Nous souhaitions également interdire le versement de dividendes aux actionnaires, car si de l’argent public est versé, c’est pour développer la filière. De plus, le financement de la région représente seulement 1% du budget total. C’est de l’argent qui aurait pu être alloué à des projets plus durables.
L’écotaxe, le Lyon-Turin, Crolles 2017… Êtes-vous de ceux qui estiment qu’une sortie des écologistes du gouvernement doit être envisagée ?
C’est de l’intérieur que nous faisons changer les choses. Plutôt qu’une sortie du gouvernement, je souhaite que celui-ci devienne vraiment socialiste et applique une politique de gauche.

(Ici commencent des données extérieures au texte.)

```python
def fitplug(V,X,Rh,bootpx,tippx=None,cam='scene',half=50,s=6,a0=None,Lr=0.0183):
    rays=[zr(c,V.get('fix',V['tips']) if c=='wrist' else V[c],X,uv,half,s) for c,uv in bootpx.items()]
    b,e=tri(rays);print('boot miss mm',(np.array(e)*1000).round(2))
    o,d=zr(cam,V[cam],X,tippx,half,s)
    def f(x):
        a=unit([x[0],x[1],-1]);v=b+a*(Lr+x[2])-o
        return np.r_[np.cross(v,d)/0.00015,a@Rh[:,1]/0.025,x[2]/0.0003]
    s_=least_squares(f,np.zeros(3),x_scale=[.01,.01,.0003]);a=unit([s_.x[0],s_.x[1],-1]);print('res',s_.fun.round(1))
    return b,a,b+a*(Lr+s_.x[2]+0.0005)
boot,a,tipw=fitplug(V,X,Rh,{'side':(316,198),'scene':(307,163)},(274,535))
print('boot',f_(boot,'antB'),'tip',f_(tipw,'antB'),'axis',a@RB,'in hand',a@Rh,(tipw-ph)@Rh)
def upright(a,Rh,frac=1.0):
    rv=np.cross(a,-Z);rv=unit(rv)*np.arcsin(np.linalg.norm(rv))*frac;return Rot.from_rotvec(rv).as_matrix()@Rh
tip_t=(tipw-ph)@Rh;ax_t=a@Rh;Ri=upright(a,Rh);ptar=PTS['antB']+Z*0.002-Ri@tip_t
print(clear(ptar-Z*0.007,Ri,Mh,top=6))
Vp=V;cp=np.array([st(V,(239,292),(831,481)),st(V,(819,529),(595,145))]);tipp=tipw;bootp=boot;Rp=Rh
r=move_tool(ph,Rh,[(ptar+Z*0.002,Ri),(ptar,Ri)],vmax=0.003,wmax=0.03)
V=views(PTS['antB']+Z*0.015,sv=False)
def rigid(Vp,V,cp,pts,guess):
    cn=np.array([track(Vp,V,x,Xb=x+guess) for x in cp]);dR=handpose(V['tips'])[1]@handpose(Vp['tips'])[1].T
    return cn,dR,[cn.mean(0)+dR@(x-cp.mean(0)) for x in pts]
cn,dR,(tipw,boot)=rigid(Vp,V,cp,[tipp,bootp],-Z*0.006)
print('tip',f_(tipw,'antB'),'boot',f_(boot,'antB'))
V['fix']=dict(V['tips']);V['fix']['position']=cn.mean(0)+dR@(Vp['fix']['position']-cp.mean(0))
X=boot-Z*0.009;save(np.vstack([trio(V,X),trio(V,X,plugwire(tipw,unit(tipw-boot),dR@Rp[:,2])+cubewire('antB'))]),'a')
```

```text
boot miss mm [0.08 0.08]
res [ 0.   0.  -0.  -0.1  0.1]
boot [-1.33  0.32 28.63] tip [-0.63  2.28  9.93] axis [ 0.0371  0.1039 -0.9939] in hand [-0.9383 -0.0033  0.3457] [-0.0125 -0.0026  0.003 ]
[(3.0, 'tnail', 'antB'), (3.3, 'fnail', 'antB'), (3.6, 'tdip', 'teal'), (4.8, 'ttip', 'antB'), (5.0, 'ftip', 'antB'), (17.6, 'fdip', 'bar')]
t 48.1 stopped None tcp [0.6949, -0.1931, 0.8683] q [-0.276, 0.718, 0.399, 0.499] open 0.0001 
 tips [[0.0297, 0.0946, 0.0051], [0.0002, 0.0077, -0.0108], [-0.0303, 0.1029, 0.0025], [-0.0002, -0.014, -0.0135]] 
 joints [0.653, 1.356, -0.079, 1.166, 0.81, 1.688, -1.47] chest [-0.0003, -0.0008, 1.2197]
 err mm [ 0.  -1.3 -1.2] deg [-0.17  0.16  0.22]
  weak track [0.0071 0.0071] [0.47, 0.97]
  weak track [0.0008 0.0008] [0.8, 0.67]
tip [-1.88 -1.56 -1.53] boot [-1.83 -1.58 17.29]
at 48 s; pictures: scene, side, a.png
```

Il serait plus facile pour les écologistes d’être en dehors du gouvernement car notre électorat ne comprend pas toujours notre solidarité gouvernementale. Mais dans le même temps il est conscient que nous sommes inutiles à l’extérieur des majorités.

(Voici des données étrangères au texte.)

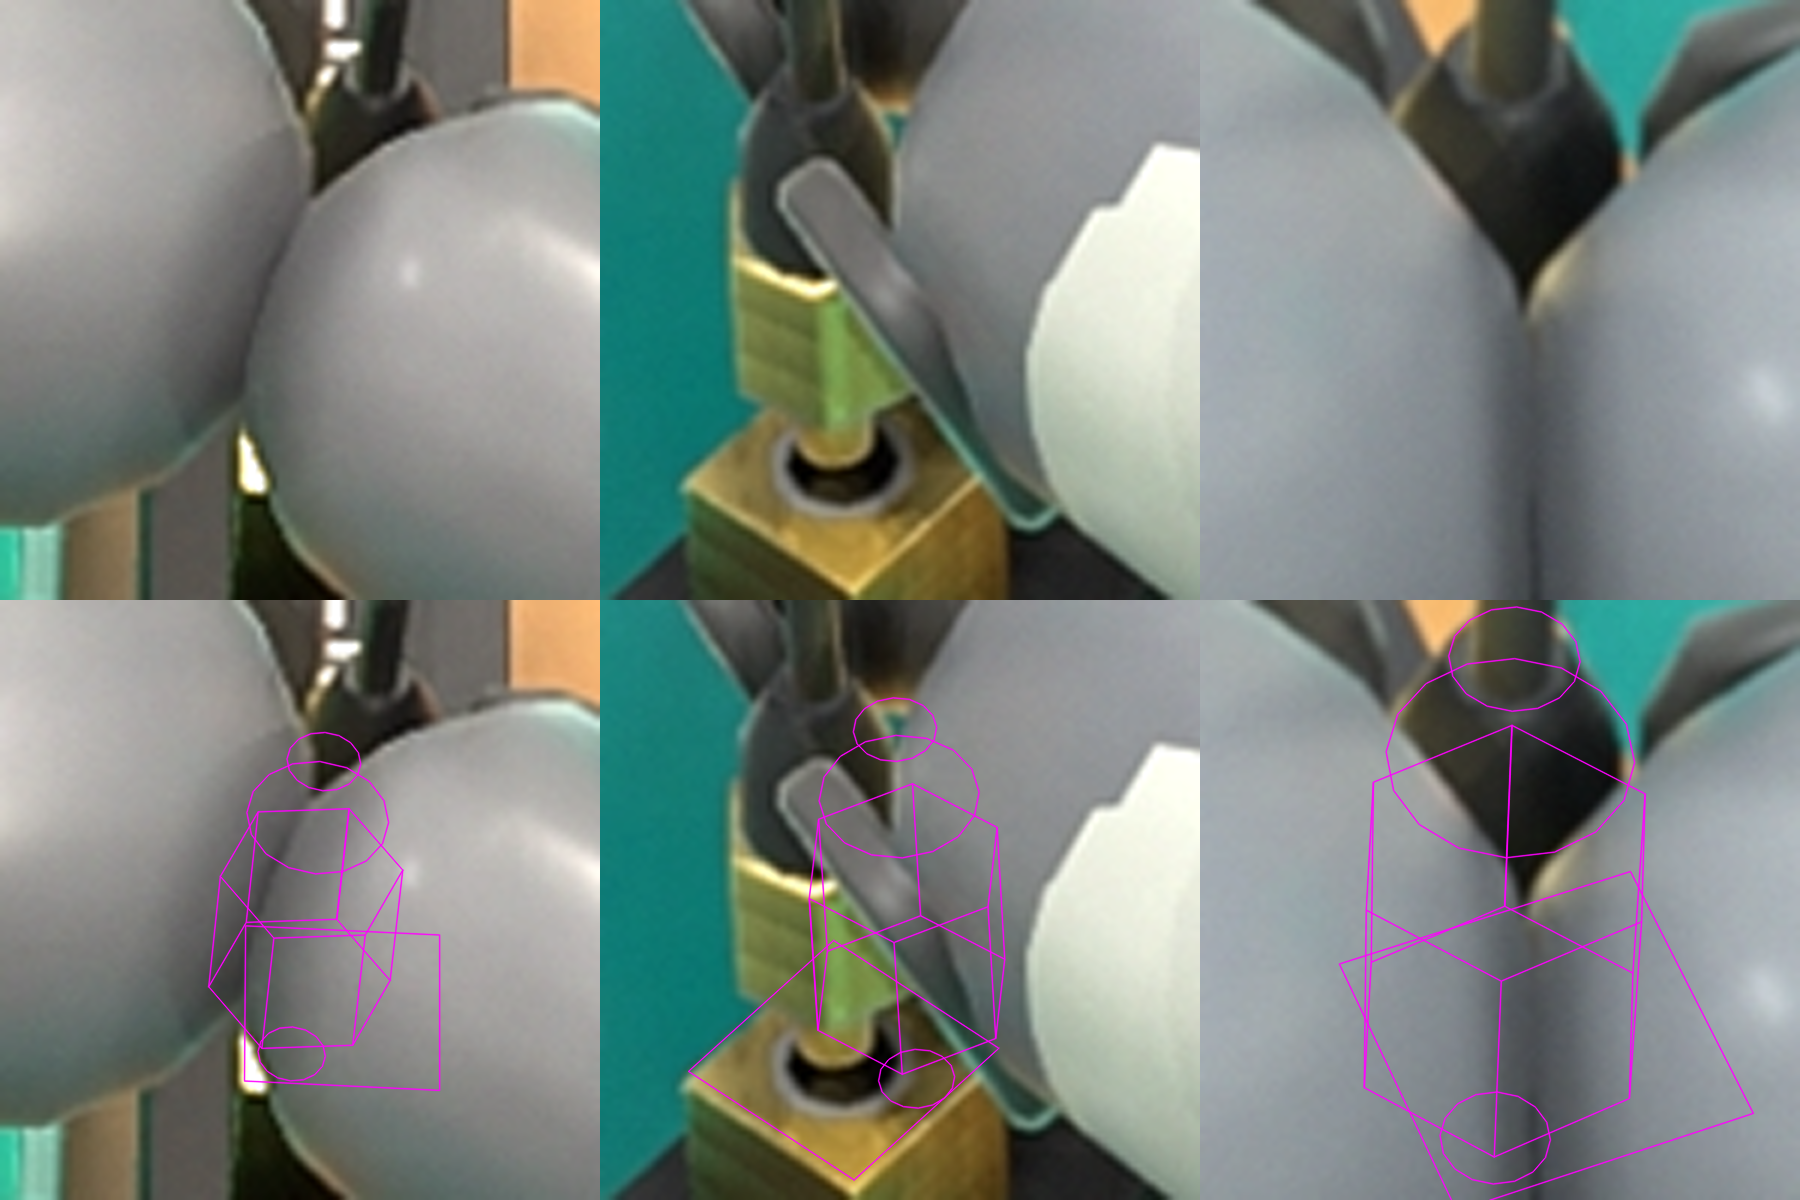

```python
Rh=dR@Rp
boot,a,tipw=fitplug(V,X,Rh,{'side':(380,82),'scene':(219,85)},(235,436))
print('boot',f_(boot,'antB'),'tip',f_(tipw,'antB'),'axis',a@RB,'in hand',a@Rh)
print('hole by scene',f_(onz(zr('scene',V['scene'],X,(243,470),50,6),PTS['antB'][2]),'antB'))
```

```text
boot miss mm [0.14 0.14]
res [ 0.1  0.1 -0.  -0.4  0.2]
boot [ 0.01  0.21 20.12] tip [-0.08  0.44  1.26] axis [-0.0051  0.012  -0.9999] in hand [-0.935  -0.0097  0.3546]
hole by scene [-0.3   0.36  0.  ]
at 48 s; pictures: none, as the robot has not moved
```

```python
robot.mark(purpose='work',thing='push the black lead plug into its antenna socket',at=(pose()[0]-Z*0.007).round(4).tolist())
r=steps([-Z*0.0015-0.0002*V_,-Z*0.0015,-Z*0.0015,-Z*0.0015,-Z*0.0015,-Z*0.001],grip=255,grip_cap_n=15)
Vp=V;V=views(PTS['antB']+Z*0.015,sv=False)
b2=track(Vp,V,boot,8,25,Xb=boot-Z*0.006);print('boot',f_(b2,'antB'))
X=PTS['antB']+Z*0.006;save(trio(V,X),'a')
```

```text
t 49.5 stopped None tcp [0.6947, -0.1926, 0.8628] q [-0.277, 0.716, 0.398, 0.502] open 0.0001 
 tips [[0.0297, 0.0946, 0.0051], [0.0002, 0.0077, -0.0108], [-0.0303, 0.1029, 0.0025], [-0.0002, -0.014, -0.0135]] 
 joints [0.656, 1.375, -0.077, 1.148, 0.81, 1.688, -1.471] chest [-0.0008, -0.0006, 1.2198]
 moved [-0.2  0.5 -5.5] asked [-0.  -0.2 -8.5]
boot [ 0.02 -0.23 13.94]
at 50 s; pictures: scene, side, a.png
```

Cécile Duflot réalise un travail exceptionnel sur les loyers et a obtenu une belle victoire sur la loi Alur (ndlr : loi pour l’accès au logement et un urbanisme rénové). Ce que fait Pascal Canfin est encore moins visible et médiatique, mais est tout aussi remarquable. Vivement que François Hollande devienne un homme de gauche !

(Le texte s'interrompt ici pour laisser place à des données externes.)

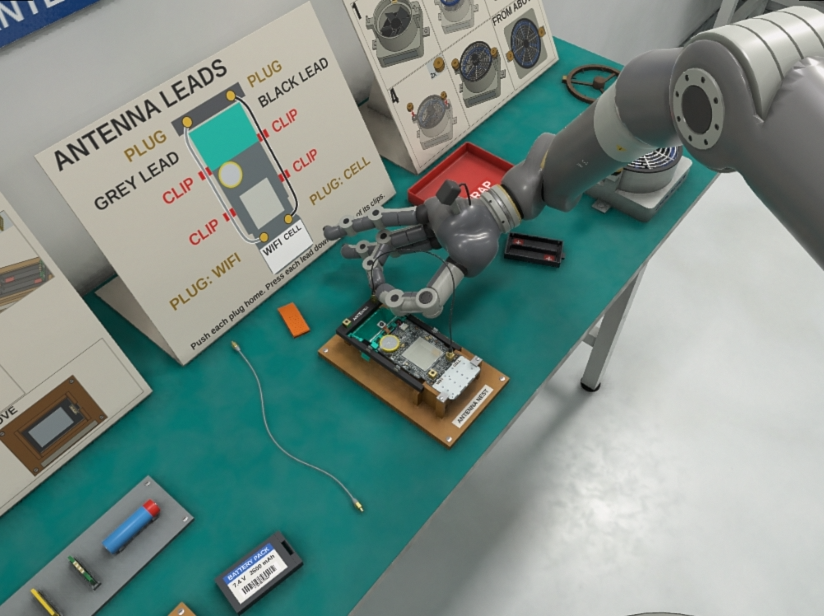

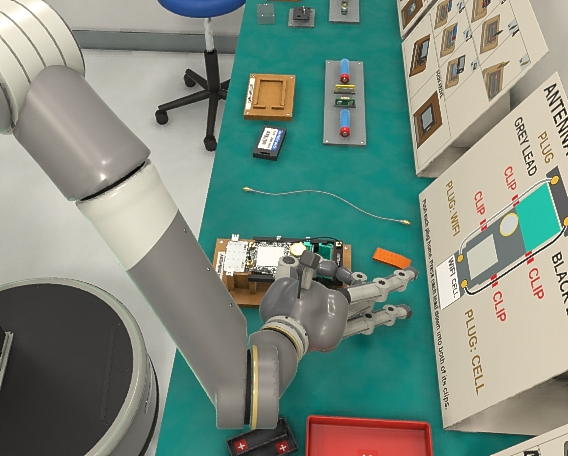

Propos recueillis par Victor Guilbert
Photos de Véronique Serre
L’entretien a été réalisé le jeudi 31 octobre au café « Les copains d’abord », 35 Rue Lesdiguières à Grenoble. Il n’a pas été soumis à relecture.
Extrait d’ouvrage choisi par Corinne Bernard- Consultez ici les autres entretiens politiques du Dimanche de Place Gre’net.« Petit cours d’autodéfense intellectuelle » de Normand Baillargeon :
« Ma deuxième préoccupation est politique et concerne l’accès des citoyens des démocraties à une compréhension du monde dans lequel nous vivons, à une information riche, sérieuse et plurielle qui leur permette de comprendre ce monde et d’agir sur lui. » La conviction qu’elle en tire Aujourd’hui tout est opaque. L’exercice de la démocratie est compliqué. Informer, être claire, simple et transparente. C’est comme cela que je perçois mon mandat politique. J’essaye d’accéder aux informations et de les comprendre pour les voter en connaissance de cause. Cet ouvrage permet d’éviter les poncifs de certains médias et de comprendre les conflits d’intérêts de certains d’entre eux. Il pose les questions essentielles à l’usage de la démocratie.